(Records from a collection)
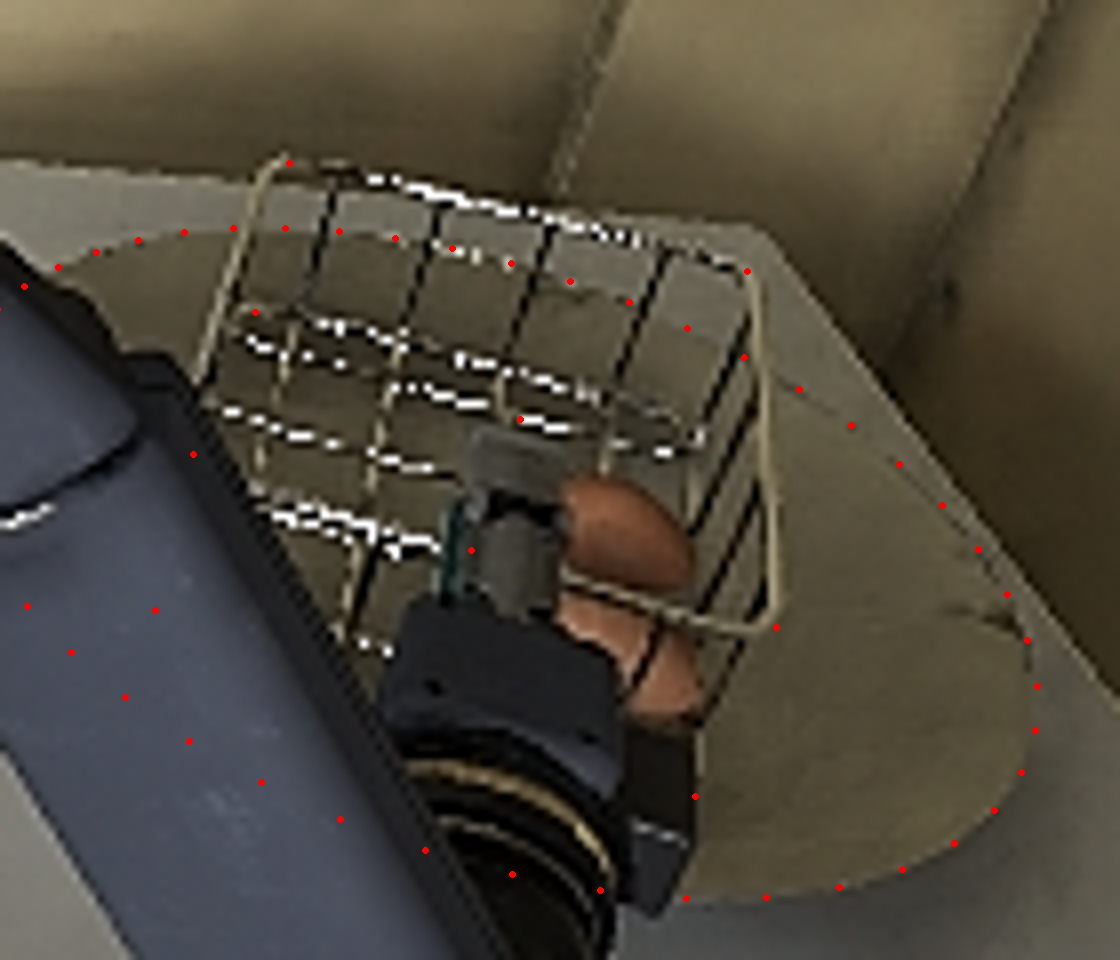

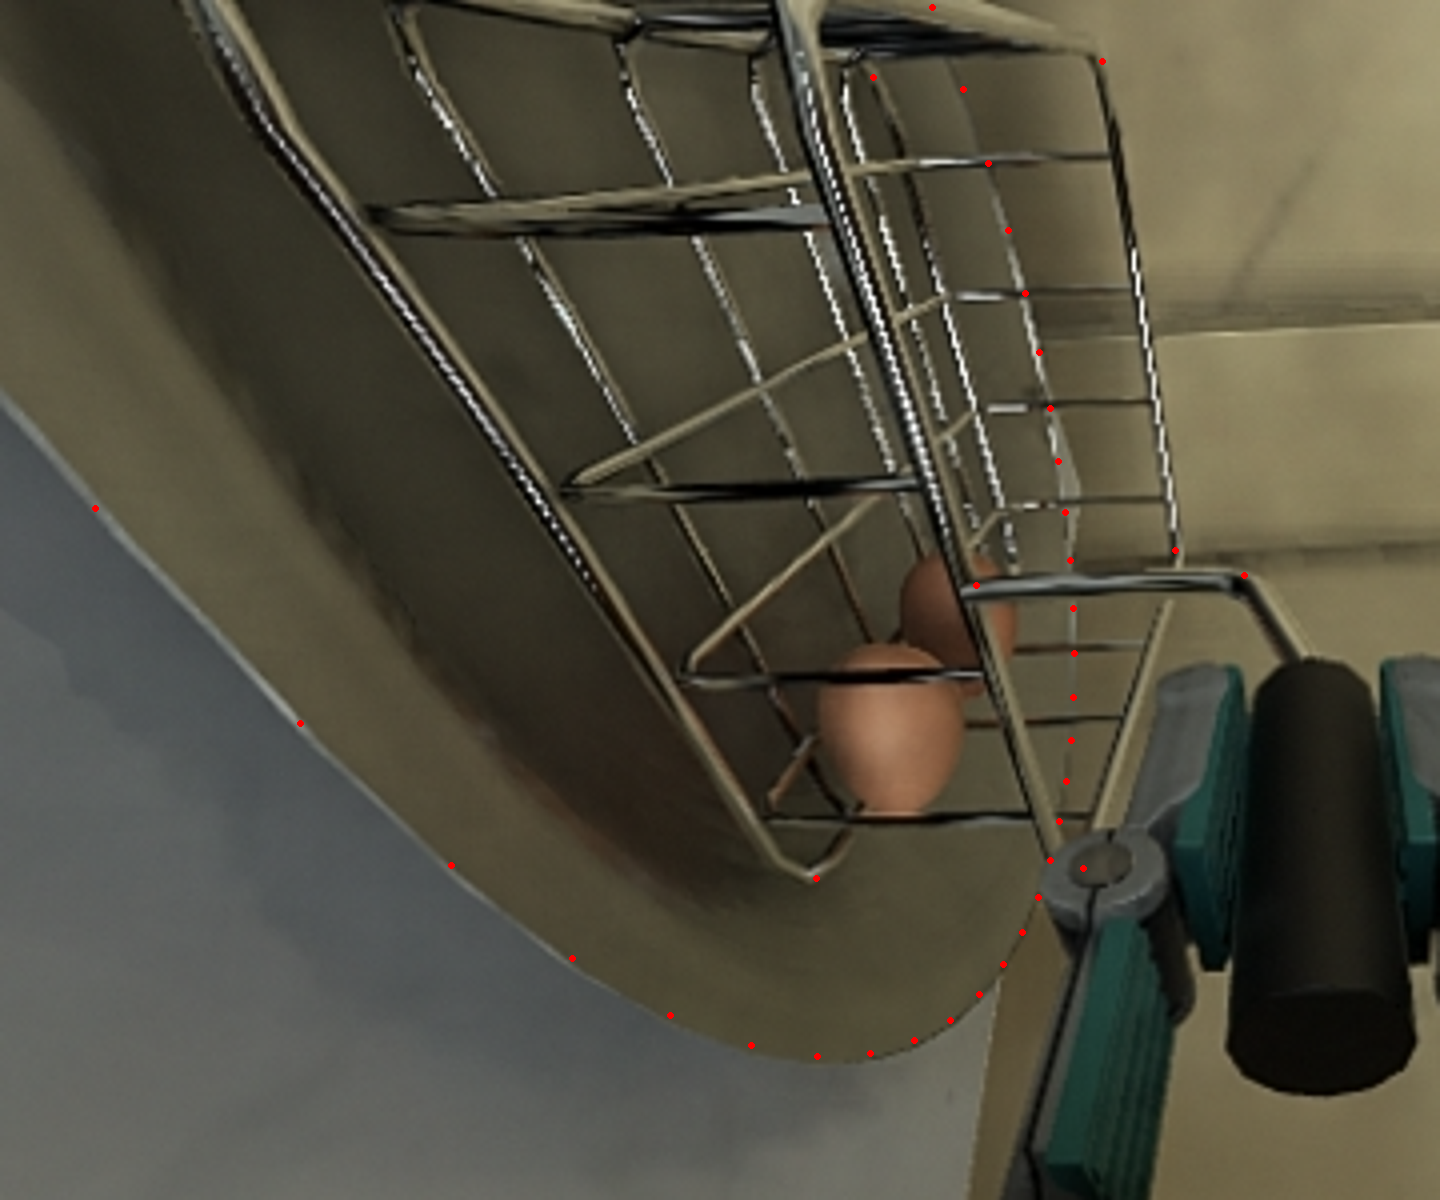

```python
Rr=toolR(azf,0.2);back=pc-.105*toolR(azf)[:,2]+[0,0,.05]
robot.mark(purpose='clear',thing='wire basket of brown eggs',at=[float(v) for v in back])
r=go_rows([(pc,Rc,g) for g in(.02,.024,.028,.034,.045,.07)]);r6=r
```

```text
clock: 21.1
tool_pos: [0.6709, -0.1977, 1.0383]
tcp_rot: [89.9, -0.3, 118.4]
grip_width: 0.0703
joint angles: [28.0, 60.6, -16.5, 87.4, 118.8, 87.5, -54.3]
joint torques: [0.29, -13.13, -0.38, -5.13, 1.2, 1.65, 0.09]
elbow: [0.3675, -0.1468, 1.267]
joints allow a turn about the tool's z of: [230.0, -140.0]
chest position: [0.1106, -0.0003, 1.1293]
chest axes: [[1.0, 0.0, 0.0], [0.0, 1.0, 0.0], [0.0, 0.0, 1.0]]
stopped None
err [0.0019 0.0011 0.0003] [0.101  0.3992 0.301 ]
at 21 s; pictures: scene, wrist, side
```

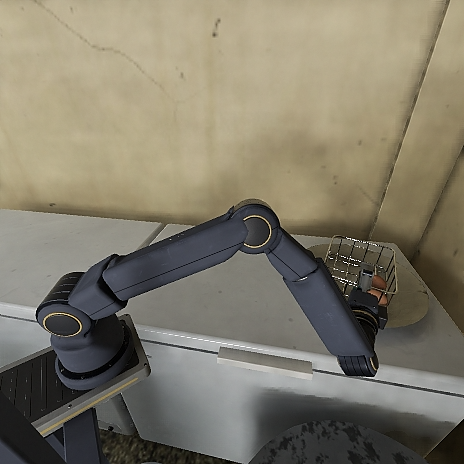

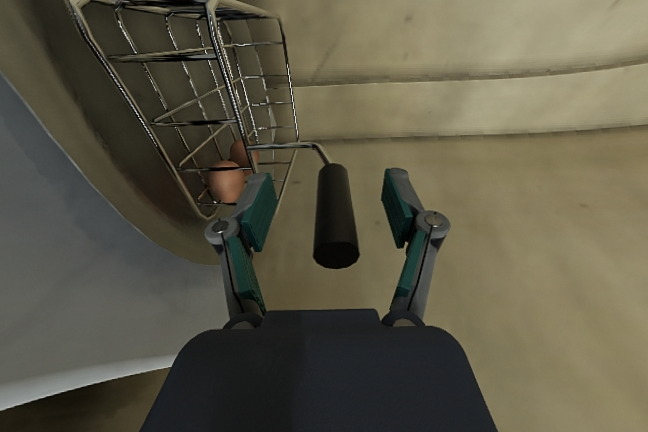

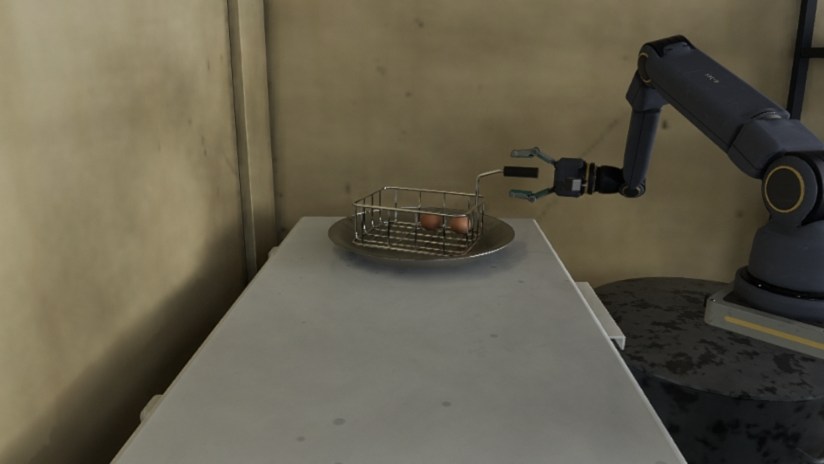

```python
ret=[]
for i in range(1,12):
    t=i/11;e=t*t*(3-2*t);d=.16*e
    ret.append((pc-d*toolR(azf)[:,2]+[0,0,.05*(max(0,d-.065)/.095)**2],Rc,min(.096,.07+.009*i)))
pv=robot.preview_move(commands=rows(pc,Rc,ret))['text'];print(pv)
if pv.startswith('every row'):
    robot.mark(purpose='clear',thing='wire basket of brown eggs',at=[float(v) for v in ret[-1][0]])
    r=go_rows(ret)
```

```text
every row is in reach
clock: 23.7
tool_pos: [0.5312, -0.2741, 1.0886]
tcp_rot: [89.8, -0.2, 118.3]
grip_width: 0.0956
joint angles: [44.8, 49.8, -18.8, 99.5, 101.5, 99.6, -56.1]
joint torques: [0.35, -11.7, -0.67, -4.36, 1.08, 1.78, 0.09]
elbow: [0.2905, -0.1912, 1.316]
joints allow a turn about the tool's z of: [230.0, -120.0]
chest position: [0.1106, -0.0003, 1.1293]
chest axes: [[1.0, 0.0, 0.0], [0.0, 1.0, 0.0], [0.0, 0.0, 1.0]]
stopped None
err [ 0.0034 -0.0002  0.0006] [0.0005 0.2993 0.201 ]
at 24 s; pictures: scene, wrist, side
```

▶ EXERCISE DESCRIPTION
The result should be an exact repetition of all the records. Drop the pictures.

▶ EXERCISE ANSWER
```python
Rr=toolR(azf,0.2);back=pc-.105*toolR(azf)[:,2]+[0,0,.05]
robot.mark(purpose='clear',thing='wire basket of brown eggs',at=[float(v) for v in back])
r=go_rows([(pc,Rc,g) for g in(.02,.024,.028,.034,.045,.07)]);r6=r
```

```text
clock: 21.1
tool_pos: [0.6709, -0.1977, 1.0383]
tcp_rot: [89.9, -0.3, 118.4]
grip_width: 0.0703
joint angles: [28.0, 60.6, -16.5, 87.4, 118.8, 87.5, -54.3]
joint torques: [0.29, -13.13, -0.38, -5.13, 1.2, 1.65, 0.09]
elbow: [0.3675, -0.1468, 1.267]
joints allow a turn about the tool's z of: [230.0, -140.0]
chest position: [0.1106, -0.0003, 1.1293]
chest axes: [[1.0, 0.0, 0.0], [0.0, 1.0, 0.0], [0.0, 0.0, 1.0]]
stopped None
err [0.0019 0.0011 0.0003] [0.101  0.3992 0.301 ]
at 21 s; pictures: scene, wrist, side
```




```python
ret=[]
for i in range(1,12):
    t=i/11;e=t*t*(3-2*t);d=.16*e
    ret.append((pc-d*toolR(azf)[:,2]+[0,0,.05*(max(0,d-.065)/.095)**2],Rc,min(.096,.07+.009*i)))
pv=robot.preview_move(commands=rows(pc,Rc,ret))['text'];print(pv)
if pv.startswith('every row'):
    robot.mark(purpose='clear',thing='wire basket of brown eggs',at=[float(v) for v in ret[-1][0]])
    r=go_rows(ret)
```

```text
every row is in reach
clock: 23.7
tool_pos: [0.5312, -0.2741, 1.0886]
tcp_rot: [89.8, -0.2, 118.3]
grip_width: 0.0956
joint angles: [44.8, 49.8, -18.8, 99.5, 101.5, 99.6, -56.1]
joint torques: [0.35, -11.7, -0.67, -4.36, 1.08, 1.78, 0.09]
elbow: [0.2905, -0.1912, 1.316]
joints allow a turn about the tool's z of: [230.0, -120.0]
chest position: [0.1106, -0.0003, 1.1293]
chest axes: [[1.0, 0.0, 0.0], [0.0, 1.0, 0.0], [0.0, 0.0, 1.0]]
stopped None
err [ 0.0034 -0.0002  0.0006] [0.0005 0.2993 0.201 ]
at 24 s; pictures: scene, wrist, side
```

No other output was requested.